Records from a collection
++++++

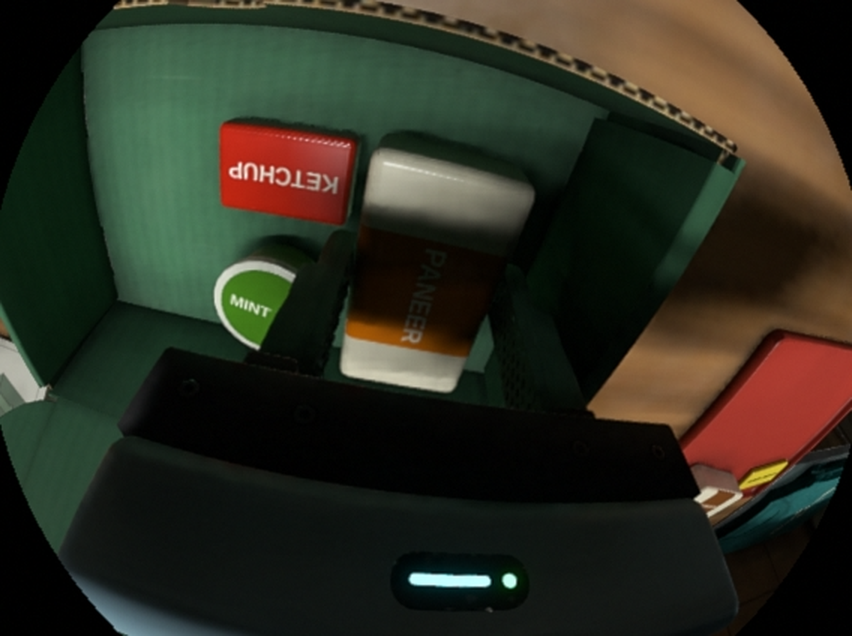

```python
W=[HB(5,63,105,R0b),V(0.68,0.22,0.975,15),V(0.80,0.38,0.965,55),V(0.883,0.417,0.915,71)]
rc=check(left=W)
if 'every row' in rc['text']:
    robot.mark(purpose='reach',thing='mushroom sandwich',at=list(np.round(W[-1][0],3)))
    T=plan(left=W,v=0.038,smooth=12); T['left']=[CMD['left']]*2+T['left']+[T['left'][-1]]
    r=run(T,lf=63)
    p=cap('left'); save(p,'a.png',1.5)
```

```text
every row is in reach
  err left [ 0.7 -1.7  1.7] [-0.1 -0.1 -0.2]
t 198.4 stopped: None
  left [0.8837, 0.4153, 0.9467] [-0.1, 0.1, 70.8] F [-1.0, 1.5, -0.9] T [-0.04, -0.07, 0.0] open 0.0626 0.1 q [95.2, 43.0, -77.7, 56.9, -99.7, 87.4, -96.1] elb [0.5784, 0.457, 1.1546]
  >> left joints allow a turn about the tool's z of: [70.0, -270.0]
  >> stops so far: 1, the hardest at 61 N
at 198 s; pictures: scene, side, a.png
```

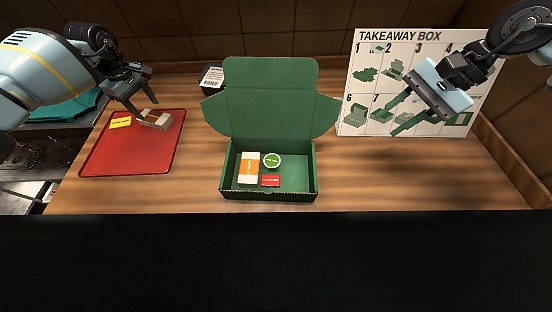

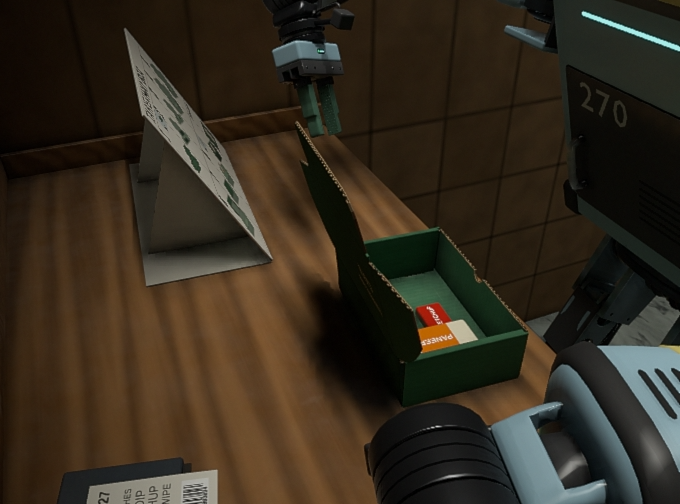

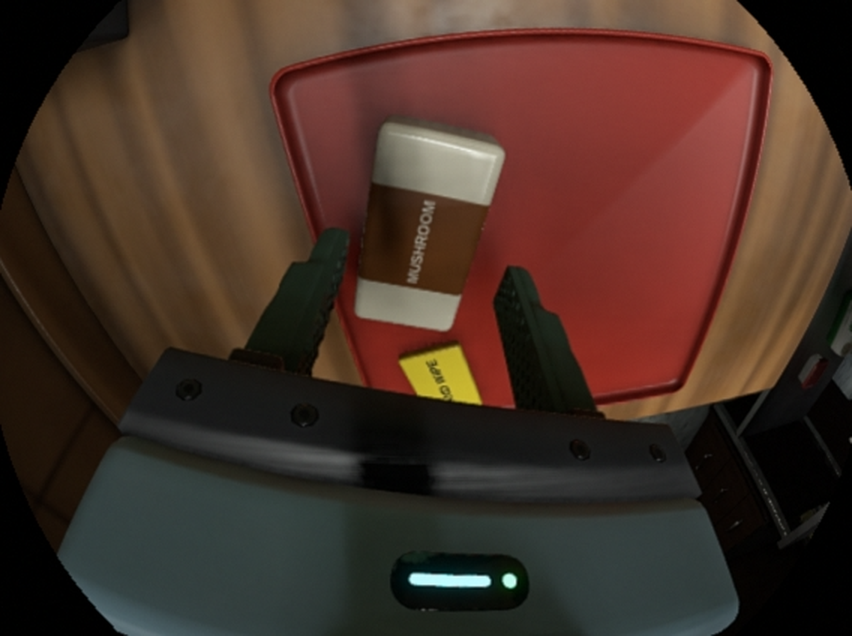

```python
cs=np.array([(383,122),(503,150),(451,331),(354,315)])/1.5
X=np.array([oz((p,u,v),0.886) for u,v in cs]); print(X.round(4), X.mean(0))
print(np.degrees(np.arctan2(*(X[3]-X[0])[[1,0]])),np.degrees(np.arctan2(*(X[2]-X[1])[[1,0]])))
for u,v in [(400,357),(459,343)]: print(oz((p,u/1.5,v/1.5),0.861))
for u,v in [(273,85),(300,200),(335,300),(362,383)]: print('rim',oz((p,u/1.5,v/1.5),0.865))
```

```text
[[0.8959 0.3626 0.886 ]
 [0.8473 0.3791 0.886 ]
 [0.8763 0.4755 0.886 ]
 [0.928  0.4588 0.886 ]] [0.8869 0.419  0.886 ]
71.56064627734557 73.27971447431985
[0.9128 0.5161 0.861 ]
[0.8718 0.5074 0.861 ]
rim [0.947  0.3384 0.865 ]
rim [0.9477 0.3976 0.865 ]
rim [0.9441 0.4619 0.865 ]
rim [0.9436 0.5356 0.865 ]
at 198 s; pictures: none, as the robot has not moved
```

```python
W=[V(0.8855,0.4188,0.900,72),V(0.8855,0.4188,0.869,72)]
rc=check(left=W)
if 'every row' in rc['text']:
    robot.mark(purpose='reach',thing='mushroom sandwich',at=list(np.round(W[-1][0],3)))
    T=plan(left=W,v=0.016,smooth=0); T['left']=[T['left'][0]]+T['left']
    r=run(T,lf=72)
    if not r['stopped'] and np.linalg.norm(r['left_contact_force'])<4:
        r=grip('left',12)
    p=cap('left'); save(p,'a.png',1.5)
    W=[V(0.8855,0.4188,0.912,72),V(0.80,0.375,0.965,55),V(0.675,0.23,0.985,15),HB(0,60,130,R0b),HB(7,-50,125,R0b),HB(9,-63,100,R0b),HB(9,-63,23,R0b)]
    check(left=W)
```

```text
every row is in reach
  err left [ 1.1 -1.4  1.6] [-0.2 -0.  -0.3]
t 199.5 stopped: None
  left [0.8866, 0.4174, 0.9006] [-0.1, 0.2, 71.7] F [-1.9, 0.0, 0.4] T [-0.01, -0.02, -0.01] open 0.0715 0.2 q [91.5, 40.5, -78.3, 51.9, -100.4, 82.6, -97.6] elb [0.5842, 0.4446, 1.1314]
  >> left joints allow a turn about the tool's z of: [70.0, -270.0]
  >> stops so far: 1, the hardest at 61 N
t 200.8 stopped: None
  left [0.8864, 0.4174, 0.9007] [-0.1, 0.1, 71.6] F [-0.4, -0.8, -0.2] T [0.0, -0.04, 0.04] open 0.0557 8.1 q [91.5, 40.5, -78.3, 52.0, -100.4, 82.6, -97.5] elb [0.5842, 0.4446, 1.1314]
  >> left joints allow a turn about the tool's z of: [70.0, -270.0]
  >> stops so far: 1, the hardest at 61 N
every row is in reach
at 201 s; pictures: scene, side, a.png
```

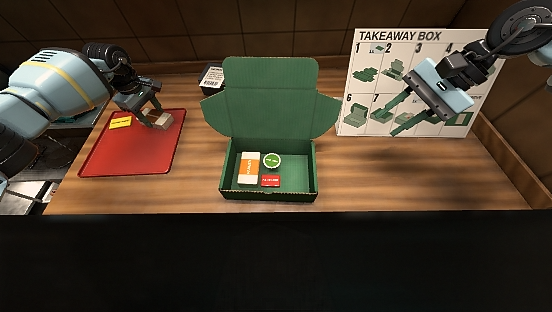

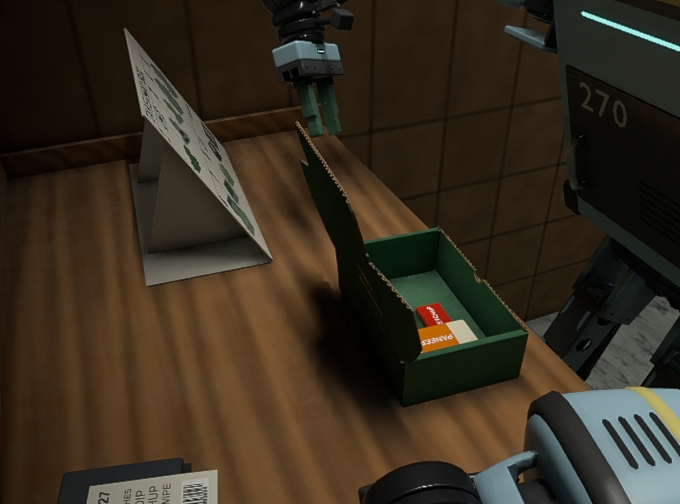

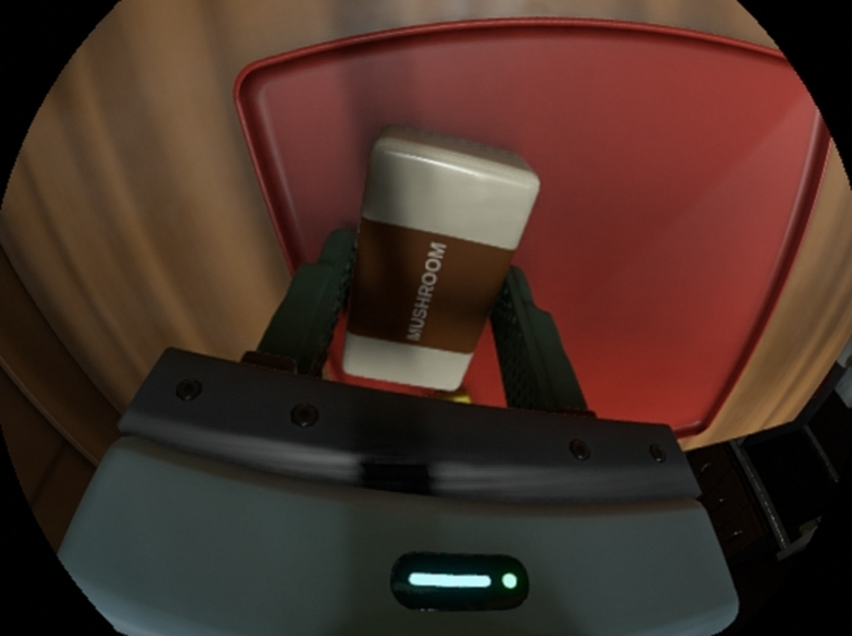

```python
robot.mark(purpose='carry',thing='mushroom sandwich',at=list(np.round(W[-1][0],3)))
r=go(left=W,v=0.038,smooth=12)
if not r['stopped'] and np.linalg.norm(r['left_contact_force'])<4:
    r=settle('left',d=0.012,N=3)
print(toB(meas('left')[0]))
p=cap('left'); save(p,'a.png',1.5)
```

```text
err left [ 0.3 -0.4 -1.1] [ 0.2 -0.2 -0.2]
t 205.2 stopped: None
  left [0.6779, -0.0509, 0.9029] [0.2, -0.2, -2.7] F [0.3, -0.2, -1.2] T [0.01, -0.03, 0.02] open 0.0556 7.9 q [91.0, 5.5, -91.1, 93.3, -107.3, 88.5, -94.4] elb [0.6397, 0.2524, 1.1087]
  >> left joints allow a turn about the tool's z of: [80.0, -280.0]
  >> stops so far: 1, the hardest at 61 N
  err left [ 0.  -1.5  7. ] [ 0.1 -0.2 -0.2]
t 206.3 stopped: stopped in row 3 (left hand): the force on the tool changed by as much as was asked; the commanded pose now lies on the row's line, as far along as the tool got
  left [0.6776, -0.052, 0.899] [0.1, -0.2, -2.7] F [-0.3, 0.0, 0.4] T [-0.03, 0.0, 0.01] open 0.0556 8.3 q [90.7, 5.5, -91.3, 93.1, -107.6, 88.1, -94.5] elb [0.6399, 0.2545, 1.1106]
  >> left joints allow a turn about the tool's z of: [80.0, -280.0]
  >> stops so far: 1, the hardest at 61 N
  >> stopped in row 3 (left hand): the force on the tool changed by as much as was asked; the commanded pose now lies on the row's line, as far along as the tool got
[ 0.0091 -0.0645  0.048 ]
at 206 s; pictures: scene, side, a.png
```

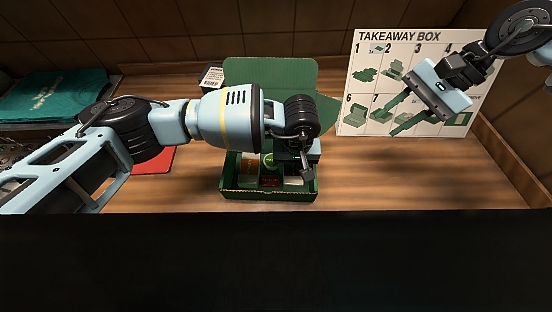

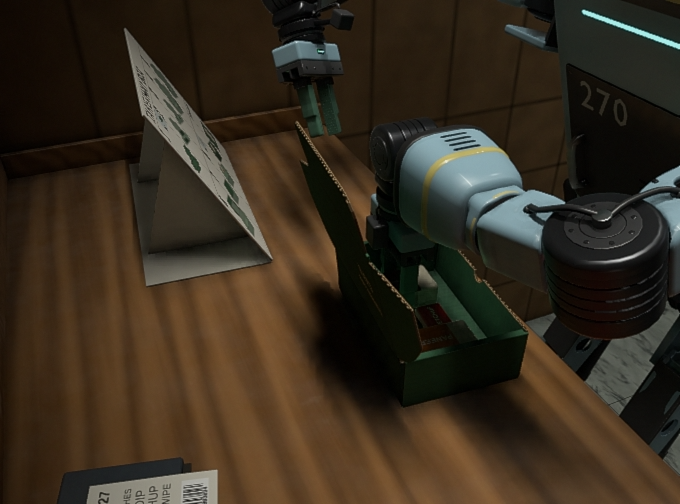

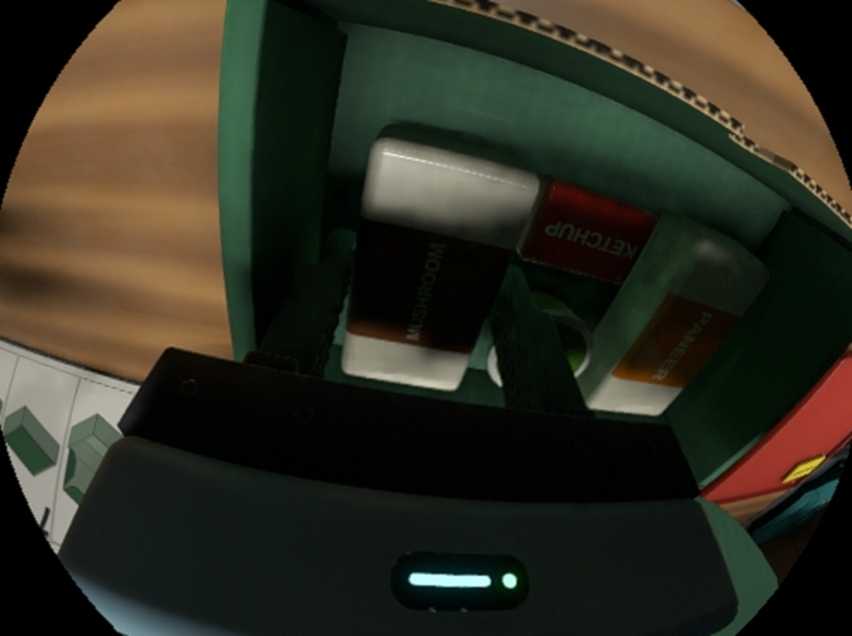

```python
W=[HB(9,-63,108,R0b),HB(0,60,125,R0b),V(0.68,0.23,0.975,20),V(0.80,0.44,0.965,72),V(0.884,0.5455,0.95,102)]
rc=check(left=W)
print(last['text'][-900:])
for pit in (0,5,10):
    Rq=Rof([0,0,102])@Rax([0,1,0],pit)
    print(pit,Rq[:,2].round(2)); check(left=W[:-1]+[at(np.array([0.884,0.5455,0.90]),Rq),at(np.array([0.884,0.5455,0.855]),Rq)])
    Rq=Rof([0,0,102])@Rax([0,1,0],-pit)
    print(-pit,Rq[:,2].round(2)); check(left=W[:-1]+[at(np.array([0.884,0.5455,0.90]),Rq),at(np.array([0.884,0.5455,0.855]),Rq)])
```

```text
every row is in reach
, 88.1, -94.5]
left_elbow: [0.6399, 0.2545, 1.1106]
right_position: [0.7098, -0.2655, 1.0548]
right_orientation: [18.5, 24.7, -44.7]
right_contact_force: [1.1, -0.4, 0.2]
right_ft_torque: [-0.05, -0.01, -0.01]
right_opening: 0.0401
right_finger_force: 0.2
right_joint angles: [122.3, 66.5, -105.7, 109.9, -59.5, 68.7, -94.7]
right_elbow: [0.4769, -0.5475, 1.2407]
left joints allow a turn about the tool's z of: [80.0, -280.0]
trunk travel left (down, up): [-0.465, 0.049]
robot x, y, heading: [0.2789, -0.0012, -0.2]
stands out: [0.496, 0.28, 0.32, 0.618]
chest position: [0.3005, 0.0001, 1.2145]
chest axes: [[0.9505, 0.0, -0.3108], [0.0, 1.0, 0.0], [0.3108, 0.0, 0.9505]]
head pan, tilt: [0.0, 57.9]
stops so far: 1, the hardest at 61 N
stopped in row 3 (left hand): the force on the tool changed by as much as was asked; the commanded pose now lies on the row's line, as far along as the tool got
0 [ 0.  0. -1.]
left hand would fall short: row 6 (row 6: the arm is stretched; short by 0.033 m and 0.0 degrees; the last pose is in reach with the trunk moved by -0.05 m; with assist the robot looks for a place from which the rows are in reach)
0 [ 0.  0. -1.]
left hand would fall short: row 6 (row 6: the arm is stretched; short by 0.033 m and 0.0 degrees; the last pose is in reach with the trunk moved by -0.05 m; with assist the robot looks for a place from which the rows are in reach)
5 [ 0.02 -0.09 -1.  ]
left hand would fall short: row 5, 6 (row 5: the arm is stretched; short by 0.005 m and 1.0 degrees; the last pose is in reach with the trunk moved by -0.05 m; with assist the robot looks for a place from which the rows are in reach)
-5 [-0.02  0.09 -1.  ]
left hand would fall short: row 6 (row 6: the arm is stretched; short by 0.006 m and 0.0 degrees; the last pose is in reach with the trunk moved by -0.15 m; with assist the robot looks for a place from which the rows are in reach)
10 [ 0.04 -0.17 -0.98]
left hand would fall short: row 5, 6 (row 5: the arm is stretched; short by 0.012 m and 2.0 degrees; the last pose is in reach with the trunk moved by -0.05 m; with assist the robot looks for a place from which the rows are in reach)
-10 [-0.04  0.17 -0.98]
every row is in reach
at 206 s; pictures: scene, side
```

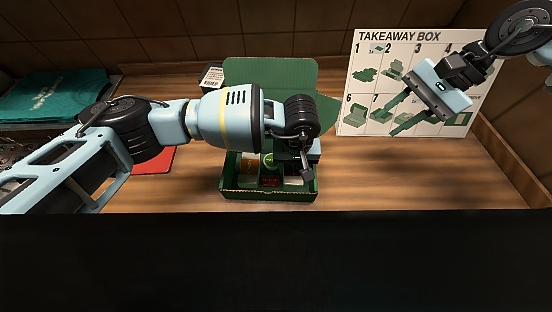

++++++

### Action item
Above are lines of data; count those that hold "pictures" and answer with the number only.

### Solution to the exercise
5